Right after I transitioned, I met a girl through another transgender. So far I had only had my chest done, but where I came from, once that was done, you could legally be a male. I expected this girl to flip out. I'd only been dating her for a couple of weeks, but felt I needed to know how she would react before we got any closer. She seemed to accept it right away, and we talked all night. Two years later we were married, and seven years after that, divorced. Why? In short because she didn't really believe I was a man.
The point of me telling you that is not to make you fearful of what will happen, but rather to encourage you both to get counseling to prepare for the things that you will face ahead. Once the adrenelin rush is over, and life settles down, you may run into Dr.s who are biased, friends who have a problem with your marriage. Even if these things don't bother you personally, its hard to deal with how others may think.
I give you a lot of credit for realizing that your "husband", now your wife (actually she always was), is the same person you married and are willing to go through all the psych tests and surgeries. Those experiences can make you even closer. Kind of like going through a battle together.
Sam1234
Thank you sam1234, for your honest reply. Going through what you did, I would have written the exact same thing. While we are enjoying our state of euphoria for sure, we are still very aware that EVERYTHING is going to change and it's not going to be easy by any means. Counseling is our first step and we just enrolled in an insurance plan that lists them as a preferred provider. We're going to be as realistic and open with each other as possible. Everything just feels so much more right. It is strange to try to articulate, but there had always been a wall of some sort between us. Not of distrust or even the feeling one of us was hiding anything. Just an invisible wall that has gone. I thought I could live with it, a state of mediocrity really, but now I finally get to chance to feel that deeper connection I have always thought could be there. We will continue counseling likely for year and years and I look forward to that too.

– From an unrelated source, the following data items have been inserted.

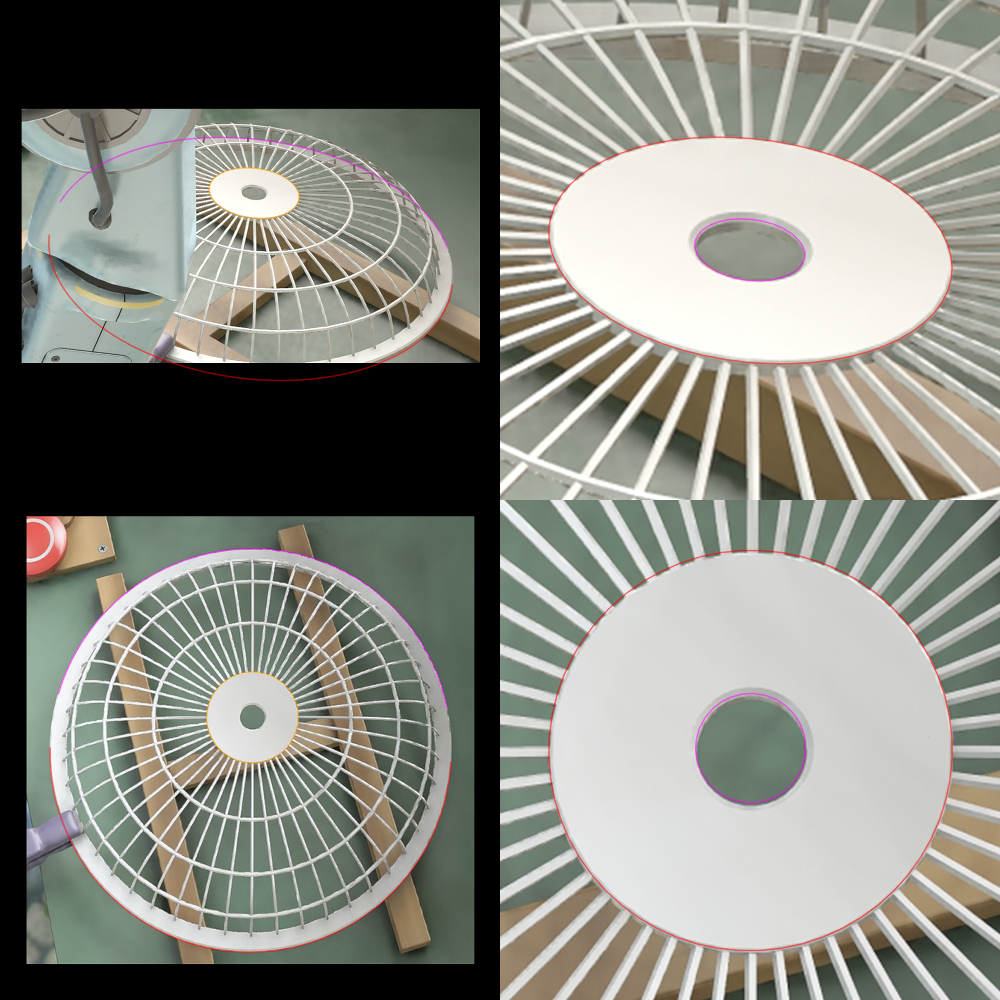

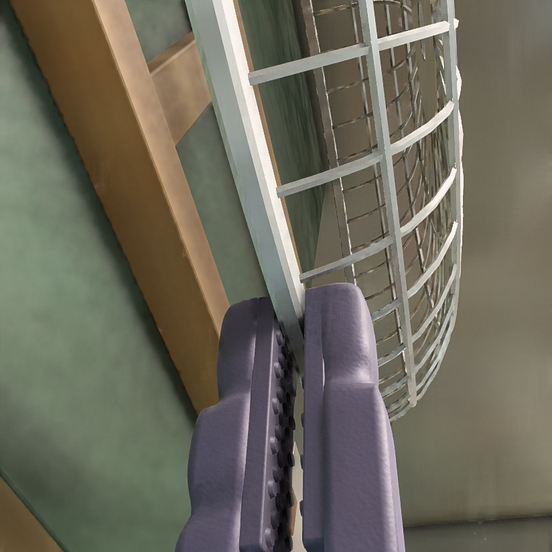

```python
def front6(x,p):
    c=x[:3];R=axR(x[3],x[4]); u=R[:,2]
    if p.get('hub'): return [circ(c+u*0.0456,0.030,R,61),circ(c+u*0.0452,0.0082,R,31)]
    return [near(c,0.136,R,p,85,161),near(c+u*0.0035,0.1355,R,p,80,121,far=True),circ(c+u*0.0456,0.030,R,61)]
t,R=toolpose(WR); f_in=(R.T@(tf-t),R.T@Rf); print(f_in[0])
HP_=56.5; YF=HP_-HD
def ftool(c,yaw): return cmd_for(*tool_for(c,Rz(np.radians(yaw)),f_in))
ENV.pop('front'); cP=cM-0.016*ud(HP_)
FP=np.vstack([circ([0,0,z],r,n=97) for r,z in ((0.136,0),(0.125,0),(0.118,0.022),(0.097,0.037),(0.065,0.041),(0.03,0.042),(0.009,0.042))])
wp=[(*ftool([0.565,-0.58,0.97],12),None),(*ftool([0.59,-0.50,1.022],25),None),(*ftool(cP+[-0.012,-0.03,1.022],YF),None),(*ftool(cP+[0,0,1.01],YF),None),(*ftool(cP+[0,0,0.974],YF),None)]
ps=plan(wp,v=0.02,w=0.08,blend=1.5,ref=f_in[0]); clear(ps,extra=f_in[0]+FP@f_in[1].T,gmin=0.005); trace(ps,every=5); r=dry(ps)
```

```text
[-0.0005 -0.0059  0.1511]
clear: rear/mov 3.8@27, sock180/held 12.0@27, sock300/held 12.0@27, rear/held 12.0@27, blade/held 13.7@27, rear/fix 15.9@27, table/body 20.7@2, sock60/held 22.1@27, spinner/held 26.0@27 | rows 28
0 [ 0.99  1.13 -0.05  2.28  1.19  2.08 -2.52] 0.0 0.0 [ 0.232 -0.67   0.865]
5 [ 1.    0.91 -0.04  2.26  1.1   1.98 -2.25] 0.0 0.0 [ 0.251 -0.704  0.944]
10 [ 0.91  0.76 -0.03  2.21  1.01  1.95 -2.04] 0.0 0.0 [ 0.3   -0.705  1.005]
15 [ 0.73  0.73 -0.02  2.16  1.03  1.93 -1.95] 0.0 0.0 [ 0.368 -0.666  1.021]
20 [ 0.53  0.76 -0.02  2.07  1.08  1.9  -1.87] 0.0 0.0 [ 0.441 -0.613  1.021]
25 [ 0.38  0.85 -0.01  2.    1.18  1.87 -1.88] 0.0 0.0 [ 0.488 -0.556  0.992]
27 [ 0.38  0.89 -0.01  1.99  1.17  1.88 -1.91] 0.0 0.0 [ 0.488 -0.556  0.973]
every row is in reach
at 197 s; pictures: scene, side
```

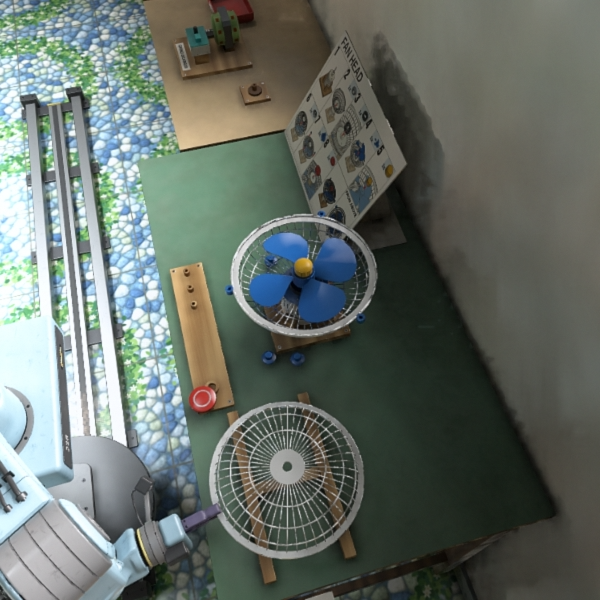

I might add that I'm sure the hard core realization that my husband of almost 15 years IS really a woman, not just wants to be one, will take a little time to solidify. But I'm going to try my best, and I think I can get there :)
I wish you both well. Keep the lines of communication open between you.
Sam1234
Quote from: AveryAsh on February 09, 2015, 09:23:58 PM
I might add that I'm sure the hard core realization that my husband of almost 15 years IS really a woman, not just wants to be one, will take a little time to solidify. But I'm going to try my best, and I think I can get there :)

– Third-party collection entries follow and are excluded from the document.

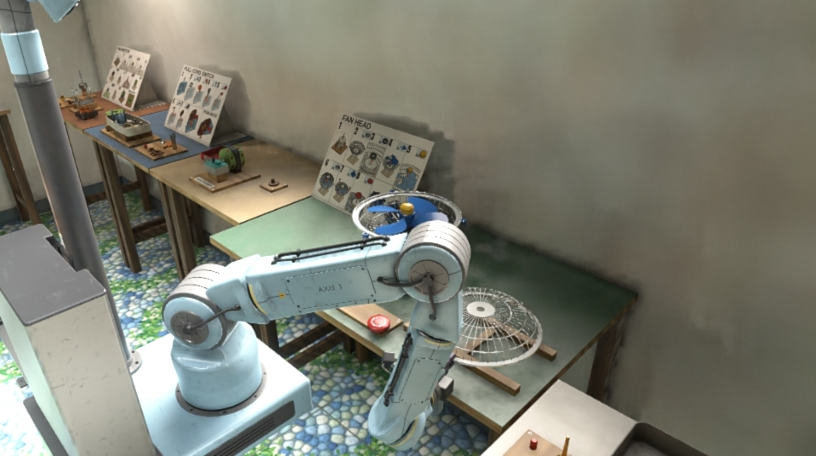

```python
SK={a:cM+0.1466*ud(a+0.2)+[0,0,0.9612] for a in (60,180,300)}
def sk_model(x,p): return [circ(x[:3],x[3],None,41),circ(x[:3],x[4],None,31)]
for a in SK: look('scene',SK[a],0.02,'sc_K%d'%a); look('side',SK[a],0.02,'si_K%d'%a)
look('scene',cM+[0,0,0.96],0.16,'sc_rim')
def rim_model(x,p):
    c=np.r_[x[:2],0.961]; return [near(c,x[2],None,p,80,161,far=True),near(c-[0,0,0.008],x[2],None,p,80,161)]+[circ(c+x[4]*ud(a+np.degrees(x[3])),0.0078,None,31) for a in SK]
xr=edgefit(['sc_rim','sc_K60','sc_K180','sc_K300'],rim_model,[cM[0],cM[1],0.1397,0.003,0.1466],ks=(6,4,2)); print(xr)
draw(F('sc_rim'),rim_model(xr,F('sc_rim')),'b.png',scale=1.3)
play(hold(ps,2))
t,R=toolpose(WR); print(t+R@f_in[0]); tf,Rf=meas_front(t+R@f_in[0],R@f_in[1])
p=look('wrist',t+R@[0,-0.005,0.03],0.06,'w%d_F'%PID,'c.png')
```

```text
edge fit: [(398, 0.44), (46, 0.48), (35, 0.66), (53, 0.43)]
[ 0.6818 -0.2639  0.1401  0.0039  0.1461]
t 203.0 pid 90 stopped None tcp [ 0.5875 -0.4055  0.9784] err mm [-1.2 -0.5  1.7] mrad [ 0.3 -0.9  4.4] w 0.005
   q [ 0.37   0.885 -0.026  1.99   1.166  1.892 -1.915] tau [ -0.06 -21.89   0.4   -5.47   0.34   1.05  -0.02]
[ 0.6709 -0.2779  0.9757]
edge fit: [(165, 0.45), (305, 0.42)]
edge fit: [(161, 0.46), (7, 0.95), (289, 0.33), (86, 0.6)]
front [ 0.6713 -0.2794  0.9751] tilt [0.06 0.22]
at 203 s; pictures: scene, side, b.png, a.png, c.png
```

You just get more awesome every time you post!
Hi AveryAsh,
What a wonderful story thank you sharing. You will be a wonderful support system through this process.
Quote from: jeni on February 10, 2015, 09:20:39 AM
You just get more awesome every time you post!
Awww... Jennifer (or, are?) you are so awesome yourself! You were (and still are) such an amazing support to my "husband" on here in the very beginning and I am so grateful to you for that. Sometimes when I stop to think about how lonely and hopeless she must have felt and for how long it just makes me cry. I wish I could have been there for her earlier somehow, but know full well that the time would not have been right. I would not have been as ready to understand or as fearless and confident myself in standing up for her, and us, against whatever we may face.
I think I will transition to using "she" as opposed to he, at least on here. I can't yet in daily life, but I find myself almost needing to use it when I am speaking to myself and it makes me smile and carries such a sense of joy with the idea of changing those simple yet powerful words.
Reading all of this just warms my heart :)
Hi AveryAsh and welcome to Susan's. It wonderful when couples can grow together during the transition period. Thank you for this wonderful story.